The housing crisis poses risk to the middle class in developed countries

Last Updated on Thursday, 7 November, 2024 at 9:30 am by Andre Camilleri

Dr Ovidiu Tierean is a Senior Advisor at PKF Malta

Access to housing has become an issue in developed countries. Many cities where apartments used to sell or rent at affordable prices have become too expensive for the middle class.

Although several countries have implemented measures to increase supply and regulate rents, their impact has been limited, and the real estate crisis is becoming increasingly difficult to control. Between 2015 and 2024, house prices rose by 54% in the US, 32% in China, and almost 15% in the European Union according to the OECD. The increase was even greater in capitals and major cities; in some cases, rents have doubled over the same period. Almost 9% of the population of industrialized countries is forced to spend more than 40% of their earnings on rent.

One may ask how did this crisis begin? There is no simple answer to this question. The crisis began from policies adopted at the end of the 21st century, when many Western governments reduced the number of housing blocks they built. Older buildings were left to deteriorate, rather than being regularly repaired, and were often demolished without being replaced. Before long, many cities were left with too few resources and a growing demand for which they had no solution.

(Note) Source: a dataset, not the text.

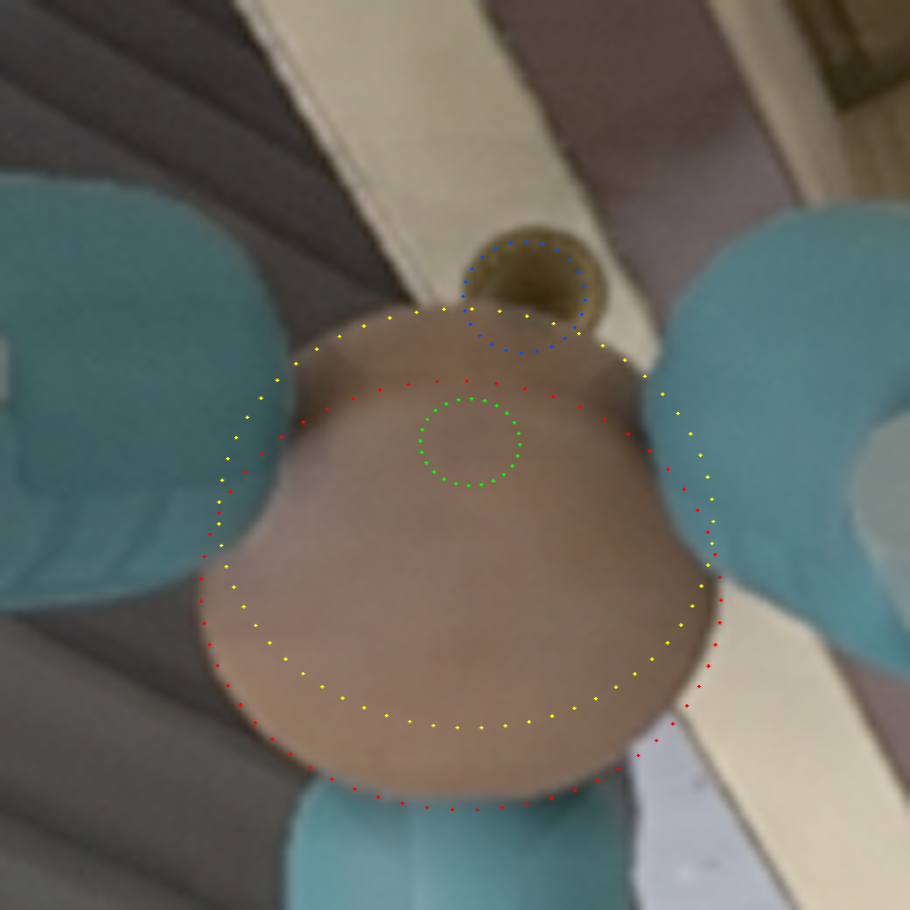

Despite the housing bubble at the turn of the century, the problem of insufficient housing supply has persisted. The 2008 financial crisis stopped all construction and led to an explosion of prices, especially in urban areas. The super-city model promoted around the world since the 2000s has created the impression that cities should attract talent and capital without considering the consequences created for the people who already live in them. Economists argue that much of the global crisis can be blamed on a lack of regional cohesion. Furthermore, housing is no longer seen as a basic right, but as a financial investment that is resilient to crisis and inflation. Developers favour the construction of apartments that attract the highest profits, while low-cost houses, which are most needed, have been ignored.

Wages have not increased at the same rate as property prices. In the EU, average rent increased by 20% between 2010 and 2022, with rents and house sales prices rising by up to 48%, according to Eurostat. Unsettled markets are wreaking havoc in Spain, where 20 percent of renters spend more than 40 percent of their earnings on housing, while in France, Italy, Portugal and Greece, the percentage varies between 10 and 15 percent, according to the OECD. Many countries have created programs aimed at increasing the future supply of public housing, but their effectiveness has yet to be determined and analysts say the results will be limited unless smarter regional planning decisions are made.

In Spain, the housing crisis has reached a critical point in recent years due to the large gap between supply and demand. The Bank of Spain estimates that the housing market needs another 600,000 homes to break even. Each year, around 90,000 new homes are built, while 275,000 new families are born, and demand from non-residents adds 60,000 homes to the total figure. In Italian cities, where apartments rented by tourists have multiplied, it is increasingly difficult for residents and students to find housing. In Milan, a room rents for an average of €700 per month, while in Bologna and Rome prices are around €550 per month.

In France, the problem is most reflected in the big cities. The square meter sells on average for €12,000 in Paris. The exorbitant prices could spread to the rest of the country because of the very low rate of new housing construction. Germany is the land of renters. While in Europe, around 70% of the population lives in their own home, in Germany, the percentage is only 46%, and in Berlin it is below 20%. The country needs about 800,000 new apartments, a figure that has risen each year as the speed at which new homes are built slowed due to high interest rates and the high cost of building materials and shortage of qualified labour. In Britain, victorious Labor Party promised a housing revolution during the election campaign. They promised to build 300,000 new homes every year.

Things are not dramatically different on our beloved islands. According to a study by KPMG, the median price of an apartment rose from approximately €142,000 in 2013 to €280,000 in 2024, illustrating a clear doubling of prices over the decade. The Residential Property Price Index has shown consistent growth, a 6.8% increase from the previous year. The same study indicates that approximately 90% of individuals find it difficult to enter the property market, necessitating substantial deposits that many potential buyers cannot afford without family assistance, although only 3% of buyers spend more than 40% of their income on mortgages. Sustained economic growth and a constant increase of population has driven demand constantly above supply.